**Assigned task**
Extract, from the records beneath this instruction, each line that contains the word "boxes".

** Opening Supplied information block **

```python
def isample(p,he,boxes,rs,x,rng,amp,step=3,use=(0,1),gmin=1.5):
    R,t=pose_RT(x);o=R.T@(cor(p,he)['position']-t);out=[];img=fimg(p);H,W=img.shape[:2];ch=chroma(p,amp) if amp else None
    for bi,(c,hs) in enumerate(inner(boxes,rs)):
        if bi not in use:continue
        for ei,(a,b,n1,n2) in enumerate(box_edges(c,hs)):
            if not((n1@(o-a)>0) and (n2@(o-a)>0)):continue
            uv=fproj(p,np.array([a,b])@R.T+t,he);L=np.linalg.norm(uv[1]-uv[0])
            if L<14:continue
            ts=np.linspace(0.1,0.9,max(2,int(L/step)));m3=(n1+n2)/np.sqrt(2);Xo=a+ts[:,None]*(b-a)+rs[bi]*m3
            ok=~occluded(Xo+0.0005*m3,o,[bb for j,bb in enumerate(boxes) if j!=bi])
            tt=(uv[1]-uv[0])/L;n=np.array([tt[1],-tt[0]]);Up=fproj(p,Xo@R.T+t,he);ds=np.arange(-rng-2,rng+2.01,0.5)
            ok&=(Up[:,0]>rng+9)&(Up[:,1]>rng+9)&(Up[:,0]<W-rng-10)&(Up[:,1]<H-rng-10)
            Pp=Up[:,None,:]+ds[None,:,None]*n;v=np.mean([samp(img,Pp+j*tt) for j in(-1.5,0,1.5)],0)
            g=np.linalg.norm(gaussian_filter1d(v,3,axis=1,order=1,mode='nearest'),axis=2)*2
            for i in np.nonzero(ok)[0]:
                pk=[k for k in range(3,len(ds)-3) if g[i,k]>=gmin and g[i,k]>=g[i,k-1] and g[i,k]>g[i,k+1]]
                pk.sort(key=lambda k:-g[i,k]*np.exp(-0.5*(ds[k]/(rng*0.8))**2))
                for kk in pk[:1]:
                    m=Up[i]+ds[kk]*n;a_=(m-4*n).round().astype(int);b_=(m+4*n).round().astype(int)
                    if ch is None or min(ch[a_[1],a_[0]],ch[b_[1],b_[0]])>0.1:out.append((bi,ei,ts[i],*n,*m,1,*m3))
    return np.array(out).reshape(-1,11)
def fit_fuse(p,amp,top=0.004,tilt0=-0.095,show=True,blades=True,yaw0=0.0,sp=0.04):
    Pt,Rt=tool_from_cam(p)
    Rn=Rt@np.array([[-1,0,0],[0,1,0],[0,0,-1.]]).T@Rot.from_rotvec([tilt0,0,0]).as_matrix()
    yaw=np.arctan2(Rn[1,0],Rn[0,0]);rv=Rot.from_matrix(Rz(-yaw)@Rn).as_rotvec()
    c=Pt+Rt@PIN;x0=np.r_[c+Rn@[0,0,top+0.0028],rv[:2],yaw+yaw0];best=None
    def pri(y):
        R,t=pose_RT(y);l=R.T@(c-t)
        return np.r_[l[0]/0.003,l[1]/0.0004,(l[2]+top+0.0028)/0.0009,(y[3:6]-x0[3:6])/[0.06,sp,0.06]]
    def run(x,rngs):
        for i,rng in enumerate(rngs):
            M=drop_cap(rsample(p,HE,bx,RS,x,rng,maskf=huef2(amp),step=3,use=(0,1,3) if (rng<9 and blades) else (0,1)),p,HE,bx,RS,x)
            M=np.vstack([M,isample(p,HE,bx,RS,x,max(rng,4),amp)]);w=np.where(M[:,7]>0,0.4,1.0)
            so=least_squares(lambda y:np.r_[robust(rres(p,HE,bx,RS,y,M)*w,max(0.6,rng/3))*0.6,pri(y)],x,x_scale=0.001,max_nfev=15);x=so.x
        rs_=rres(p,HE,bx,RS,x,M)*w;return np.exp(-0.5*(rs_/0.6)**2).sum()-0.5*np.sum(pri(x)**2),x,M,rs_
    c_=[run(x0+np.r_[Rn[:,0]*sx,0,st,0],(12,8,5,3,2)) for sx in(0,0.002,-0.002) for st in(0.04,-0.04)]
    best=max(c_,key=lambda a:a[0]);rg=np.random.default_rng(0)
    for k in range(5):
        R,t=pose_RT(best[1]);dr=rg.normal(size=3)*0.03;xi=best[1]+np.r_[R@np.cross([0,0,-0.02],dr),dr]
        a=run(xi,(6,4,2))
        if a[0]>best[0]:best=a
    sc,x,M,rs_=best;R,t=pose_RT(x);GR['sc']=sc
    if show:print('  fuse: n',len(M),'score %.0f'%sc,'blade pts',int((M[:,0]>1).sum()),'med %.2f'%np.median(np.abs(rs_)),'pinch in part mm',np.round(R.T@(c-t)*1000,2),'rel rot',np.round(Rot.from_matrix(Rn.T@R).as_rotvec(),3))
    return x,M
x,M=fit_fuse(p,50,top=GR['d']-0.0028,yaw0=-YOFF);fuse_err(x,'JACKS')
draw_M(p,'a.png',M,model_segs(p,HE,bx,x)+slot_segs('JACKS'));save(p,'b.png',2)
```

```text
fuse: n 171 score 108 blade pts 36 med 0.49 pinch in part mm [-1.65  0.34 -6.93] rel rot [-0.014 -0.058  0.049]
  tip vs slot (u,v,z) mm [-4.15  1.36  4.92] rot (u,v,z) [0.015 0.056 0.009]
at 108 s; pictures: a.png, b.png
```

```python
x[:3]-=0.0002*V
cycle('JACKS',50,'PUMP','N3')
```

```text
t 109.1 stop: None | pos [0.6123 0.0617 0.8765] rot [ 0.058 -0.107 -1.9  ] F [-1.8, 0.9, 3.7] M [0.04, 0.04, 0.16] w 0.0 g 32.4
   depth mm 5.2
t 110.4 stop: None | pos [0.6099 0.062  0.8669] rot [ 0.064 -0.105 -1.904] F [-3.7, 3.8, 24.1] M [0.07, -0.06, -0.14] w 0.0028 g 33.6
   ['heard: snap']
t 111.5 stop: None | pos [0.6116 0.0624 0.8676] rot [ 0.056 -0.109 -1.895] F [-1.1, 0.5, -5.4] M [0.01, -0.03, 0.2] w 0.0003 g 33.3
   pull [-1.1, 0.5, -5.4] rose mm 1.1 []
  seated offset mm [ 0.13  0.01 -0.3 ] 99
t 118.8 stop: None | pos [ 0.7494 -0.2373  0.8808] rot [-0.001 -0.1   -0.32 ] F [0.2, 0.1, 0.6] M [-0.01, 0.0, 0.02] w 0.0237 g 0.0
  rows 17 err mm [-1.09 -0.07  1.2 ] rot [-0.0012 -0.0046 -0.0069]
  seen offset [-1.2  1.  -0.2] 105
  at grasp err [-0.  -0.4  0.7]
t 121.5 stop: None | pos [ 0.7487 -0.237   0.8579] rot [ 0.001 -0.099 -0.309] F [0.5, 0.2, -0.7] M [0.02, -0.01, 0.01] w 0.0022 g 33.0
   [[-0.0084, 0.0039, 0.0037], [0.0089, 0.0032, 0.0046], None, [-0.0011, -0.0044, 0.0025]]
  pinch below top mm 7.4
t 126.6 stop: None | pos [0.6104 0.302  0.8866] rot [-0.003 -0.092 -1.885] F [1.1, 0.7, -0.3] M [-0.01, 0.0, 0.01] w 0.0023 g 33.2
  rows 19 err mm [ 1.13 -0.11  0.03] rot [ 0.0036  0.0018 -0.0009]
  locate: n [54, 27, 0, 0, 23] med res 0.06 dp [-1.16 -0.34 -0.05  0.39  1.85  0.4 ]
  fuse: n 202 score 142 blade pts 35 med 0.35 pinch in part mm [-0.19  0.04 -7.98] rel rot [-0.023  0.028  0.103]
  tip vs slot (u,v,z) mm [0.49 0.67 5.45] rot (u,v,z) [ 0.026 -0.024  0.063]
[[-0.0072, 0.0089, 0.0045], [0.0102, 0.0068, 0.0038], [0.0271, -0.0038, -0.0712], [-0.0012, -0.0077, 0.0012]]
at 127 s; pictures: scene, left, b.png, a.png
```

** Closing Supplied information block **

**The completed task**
def isample(p,he,boxes,rs,x,rng,amp,step=3,use=(0,1),gmin=1.5):
    for bi,(c,hs) in enumerate(inner(boxes,rs)):
            ok=~occluded(Xo+0.0005*m3,o,[bb for j,bb in enumerate(boxes) if j!=bi])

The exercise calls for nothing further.